Tuesday, March 11, 2008

Replacement workers now suing their employers

The very name of the program that they were brought in under ' ... temporary guest worker program...' suggests that permanent status was never promised.

'Ignorance of the law' used to be a tenet of the legal system , but now it is just an excuse .. ' Ignorant of American immigration law, advocates said, the workers were unaware that they had been brought in only temporarily. '

Substandard working facilities ? Quite possible... but note that they are NOT complaining about compensation. Apparently it was delivered as promised, and I would bet that it was considerably less than the going rate for US workers. The Oil companies and their sub-contractors no doubt have a lot of blame in pursuing and implementing this hiring plan, but mostly against US workers.
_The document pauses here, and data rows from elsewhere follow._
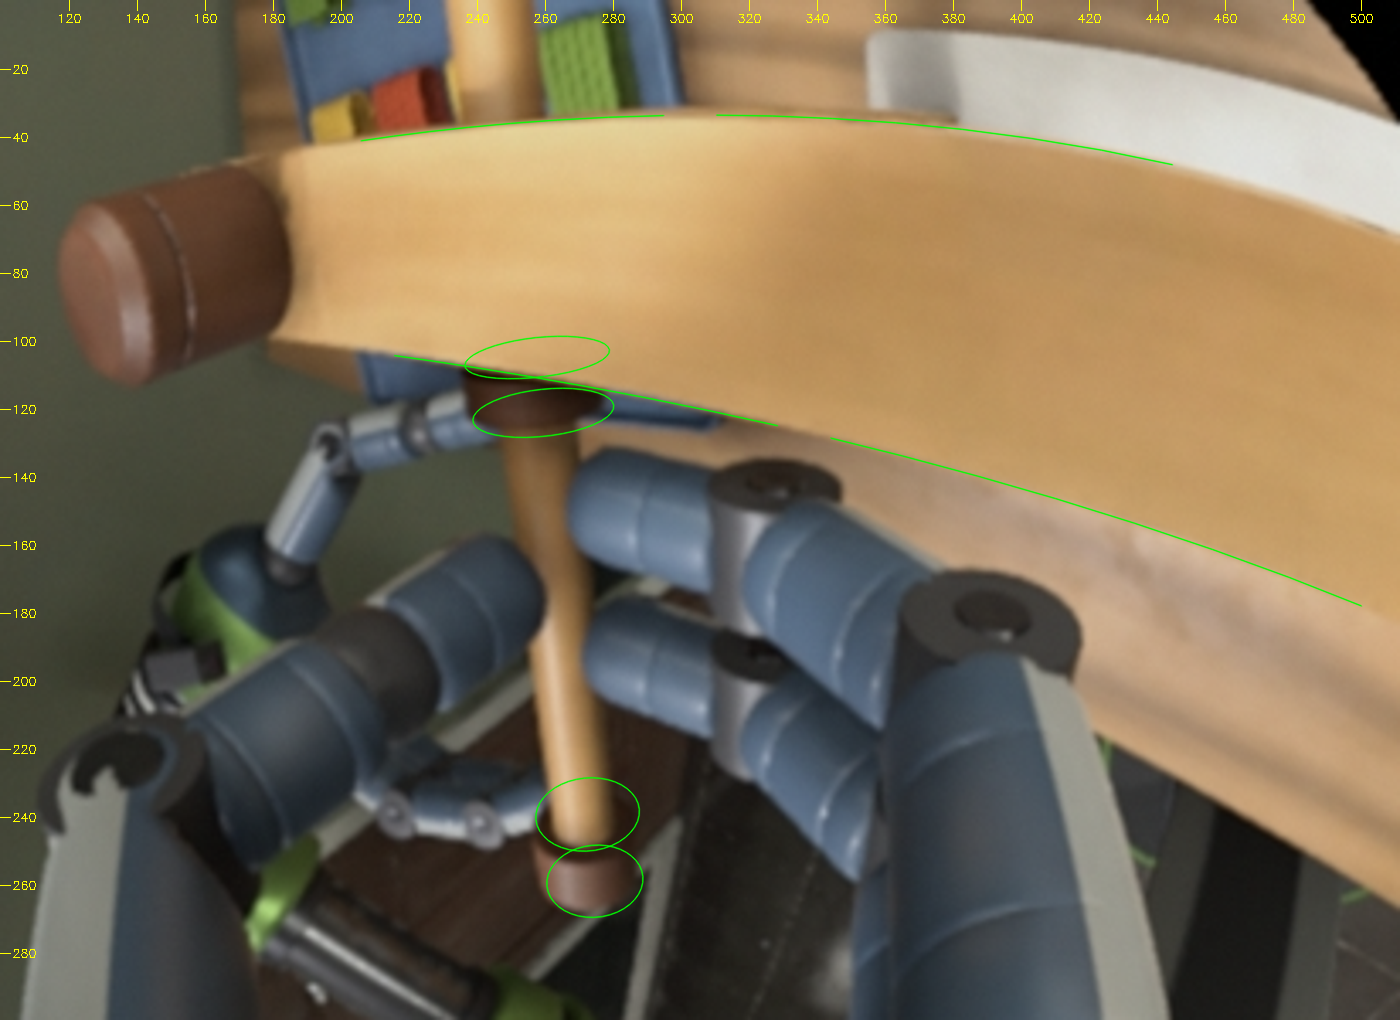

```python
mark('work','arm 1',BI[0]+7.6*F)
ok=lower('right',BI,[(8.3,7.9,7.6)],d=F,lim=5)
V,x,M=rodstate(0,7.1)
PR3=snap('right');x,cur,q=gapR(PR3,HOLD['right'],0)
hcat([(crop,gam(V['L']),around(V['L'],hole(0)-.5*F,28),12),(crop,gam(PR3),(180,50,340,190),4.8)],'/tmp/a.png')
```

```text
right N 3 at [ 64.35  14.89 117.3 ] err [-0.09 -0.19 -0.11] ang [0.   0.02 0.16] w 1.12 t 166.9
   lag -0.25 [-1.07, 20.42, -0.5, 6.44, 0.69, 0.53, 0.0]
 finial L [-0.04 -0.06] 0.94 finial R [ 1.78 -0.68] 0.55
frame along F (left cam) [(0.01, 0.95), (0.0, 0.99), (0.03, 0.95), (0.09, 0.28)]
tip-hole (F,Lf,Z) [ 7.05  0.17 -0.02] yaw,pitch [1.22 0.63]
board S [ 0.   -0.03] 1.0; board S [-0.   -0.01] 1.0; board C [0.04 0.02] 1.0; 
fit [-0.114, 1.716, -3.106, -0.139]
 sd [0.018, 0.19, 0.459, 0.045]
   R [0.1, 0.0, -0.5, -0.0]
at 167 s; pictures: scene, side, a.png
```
If the conditions after the hurricanes was deplorable then normally companies can offer 'combat pay' (add'l compensation and benefits) to attract workers. At some pay level they could get workers, but they chose to take the opportunity to get foreign workers and pay less.

First we have illegals demonstrating in the streets (what chutzpah!) for their 'rights' and now temporary workers demand permanent status. If new temporary worker programs are designed by congress in some future immigration bill, are legal challenges like this awaiting the US ?

March 11, 2008

Workers Sue Gulf Coast Company That Imported Them

NEW ORLEANS — A group of 500 foreign welders and pipefitters brought in to work at Gulf Coast oil rig yards after Hurricane Katrina said Monday that they had sued their employer, claiming they were lured with false promises of permanent-resident status, forced to live in inhumane conditions and then threatened when they protested.

The workers were recruited in India and the United Arab Emirates and brought in late 2006 and early 2007 under the government’s temporary guest worker program. They worked at Signal International, an oil-rig repair and construction company with yards in Pascagoula, Miss., about 85 miles east of here, and in Orange, Tex., about 100 miles east of Houston.

The company said it had brought them in to supplement a labor force depleted by Hurricanes Katrina and Rita.

At a rally here Monday, workers and their lawyers said they had given up life savings, sold family jewelry and paid up to $20,000 in immigration and travel fees after being assured that the company would help them to become permanent residents of the United States.

In a statement, the company called the workers’ charges “baseless and unfounded” and said it had spent “over $7 million constructing state-of-the-art housing complexes” for the workers. The company said that the “vast majority of the workers” recruited had been satisfied with their conditions and that the workers were being paid “in excess” of prevailing rates and in full compliance with the law.

Workers and their advocates disputed those assertions. Ignorant of American immigration law, advocates said, the workers were unaware that they had been brought in only temporarily.

“They didn’t know they were guest workers,” said Stephen Boykewich of the New Orleans Workers’ Center for Racial Justice. “They thought they were getting permanent status.”

The green cards enabling residency never materialized, according to the lawsuit, and the workers were forced to live in overcrowded guarded “bunkhouses” at Signal International, with inadequate toilets and unhygienic kitchens that frequently made them ill.

The class-action lawsuit was filed by the Southern Poverty Law Center of Montgomery, Ala., among other groups.

The workers’ assertions are the latest in a series of complaints about exploitation of foreign laborers on the Gulf Coast after Hurricane Katrina.

Previous complaints have involved Hispanic hotel and construction workers and farm laborers and have centered on low pay and harsh working conditions.

In the summer of 2006, Hispanic hotel workers sued a prominent New Orleans developer over inadequate pay, and last month, fruit pickers walked off the job in a parish north of here over exploitative conditions.

The Southern Poverty Law Center has also sued on behalf of immigrant workers involved in the reconstruction and cleanup of New Orleans after the storm. It maintains that immigrants brought in under the guest worker program are “systematically exploited and abused,” all over the country.